ボー・バン・トゥオン氏が国家主席に就任、チョン書記長の側近

(ベトナム)

ハノイ発

2023年03月10日

ベトナム国会は、第15期(2021~2026年期)第4回臨時国会を3月2日に招集し、ボー・バン・トゥオン共産党書記局常務を新たな国家主席として選任した。ベトナムでは、グエン・スアン・フック前国家主席が1月18日に辞任し、ボー・ティ・アイン・スアン国家副主席が国家主席代行を務めていた(2023年1月20日記事参照)。トゥオン氏は1970年生まれ(現在52歳)で、南部ビンロン省出身。
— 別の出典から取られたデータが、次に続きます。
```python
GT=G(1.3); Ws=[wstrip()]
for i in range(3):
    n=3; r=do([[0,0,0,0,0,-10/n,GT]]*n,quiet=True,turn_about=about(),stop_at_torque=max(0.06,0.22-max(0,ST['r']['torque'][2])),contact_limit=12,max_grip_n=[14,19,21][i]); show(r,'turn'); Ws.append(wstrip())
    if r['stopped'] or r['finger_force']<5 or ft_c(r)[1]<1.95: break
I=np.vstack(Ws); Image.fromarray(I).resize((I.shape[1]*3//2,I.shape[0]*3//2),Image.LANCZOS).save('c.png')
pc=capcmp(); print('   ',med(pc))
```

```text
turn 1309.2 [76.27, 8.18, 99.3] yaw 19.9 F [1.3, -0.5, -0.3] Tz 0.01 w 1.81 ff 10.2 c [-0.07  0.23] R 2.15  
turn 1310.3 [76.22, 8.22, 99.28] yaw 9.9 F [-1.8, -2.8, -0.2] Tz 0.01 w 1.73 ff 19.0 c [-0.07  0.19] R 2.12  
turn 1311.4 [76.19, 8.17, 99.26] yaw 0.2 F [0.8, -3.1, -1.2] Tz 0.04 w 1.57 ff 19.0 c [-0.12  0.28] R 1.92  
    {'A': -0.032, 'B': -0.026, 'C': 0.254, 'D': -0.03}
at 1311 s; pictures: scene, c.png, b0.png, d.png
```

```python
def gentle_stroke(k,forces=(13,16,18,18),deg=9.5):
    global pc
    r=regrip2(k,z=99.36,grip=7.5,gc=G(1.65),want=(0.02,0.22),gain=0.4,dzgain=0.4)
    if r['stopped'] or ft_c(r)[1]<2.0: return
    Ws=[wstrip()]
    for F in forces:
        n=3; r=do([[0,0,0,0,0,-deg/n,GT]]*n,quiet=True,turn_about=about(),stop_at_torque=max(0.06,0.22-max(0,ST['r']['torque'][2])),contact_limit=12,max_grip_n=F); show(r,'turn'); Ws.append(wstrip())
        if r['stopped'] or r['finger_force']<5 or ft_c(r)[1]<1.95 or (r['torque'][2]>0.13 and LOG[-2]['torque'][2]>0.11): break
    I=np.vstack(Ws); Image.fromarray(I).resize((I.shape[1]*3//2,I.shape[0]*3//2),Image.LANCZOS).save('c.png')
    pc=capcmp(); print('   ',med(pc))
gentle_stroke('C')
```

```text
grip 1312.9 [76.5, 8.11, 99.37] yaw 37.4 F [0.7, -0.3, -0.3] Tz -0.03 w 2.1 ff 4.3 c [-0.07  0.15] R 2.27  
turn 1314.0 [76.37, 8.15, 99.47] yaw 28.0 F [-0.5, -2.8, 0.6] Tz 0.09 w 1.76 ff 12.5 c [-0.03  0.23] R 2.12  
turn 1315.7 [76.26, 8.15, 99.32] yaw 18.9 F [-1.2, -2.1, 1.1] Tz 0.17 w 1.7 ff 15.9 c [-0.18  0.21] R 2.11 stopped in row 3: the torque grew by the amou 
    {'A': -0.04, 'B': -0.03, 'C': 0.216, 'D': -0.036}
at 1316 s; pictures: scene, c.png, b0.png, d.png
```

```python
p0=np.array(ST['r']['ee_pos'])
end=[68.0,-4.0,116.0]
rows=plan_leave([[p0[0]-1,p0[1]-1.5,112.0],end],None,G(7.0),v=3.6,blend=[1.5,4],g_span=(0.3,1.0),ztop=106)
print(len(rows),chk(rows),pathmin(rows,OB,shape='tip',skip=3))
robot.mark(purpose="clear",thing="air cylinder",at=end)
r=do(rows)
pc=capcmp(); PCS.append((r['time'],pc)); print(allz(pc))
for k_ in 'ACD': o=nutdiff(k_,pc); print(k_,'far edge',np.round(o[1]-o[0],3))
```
ベトナム社会主義共和国に改称された1976年以降、最年少の国家主席となる。

トゥオン氏は、ホーチミン市国家大学人文社会科学大学で哲学の修士を取得し、ホーチミン国立政治学院で高級政治理論を修習している。ホーチミン市共産青年団の書記などを経て、中部クアンガイ省の党委員会書記、ホーチミン市党委員会副書記を歴任。2016年の第11回党大会で共産党の意思決定機関である政治局の一員となり、中央教宣委員長を務めた。2021年からは、ベトナムの政治システムの中で最高指導者4人(注)に次ぐ要職とされる書記局常務に就任していた。これまで共産党の職務を中心とした職歴を重ねており、外交経験は少ない。首相も歴任し、各国首脳と関係を深めたフック氏に対し、トゥオン氏が今後どのように外交に関与するかは未知数だ。

トゥオン氏はグエン・フー・チョン書記長に長く仕えた側近で、就任演説では断固として反汚職に取り組むと表明した。同時に、持続可能な発展体制を整備し、クリーンで強固な国家を築き、全ての人、特に若い世代が公平かつ透明性のある発展の機会を得て、国に貢献するための環境をつくると述べた。

(注)ベトナムは、「四柱」とされる主要4ポスト(書記長、国家主席、首相、国会議長)を最高指導者とする集団指導体制をとる。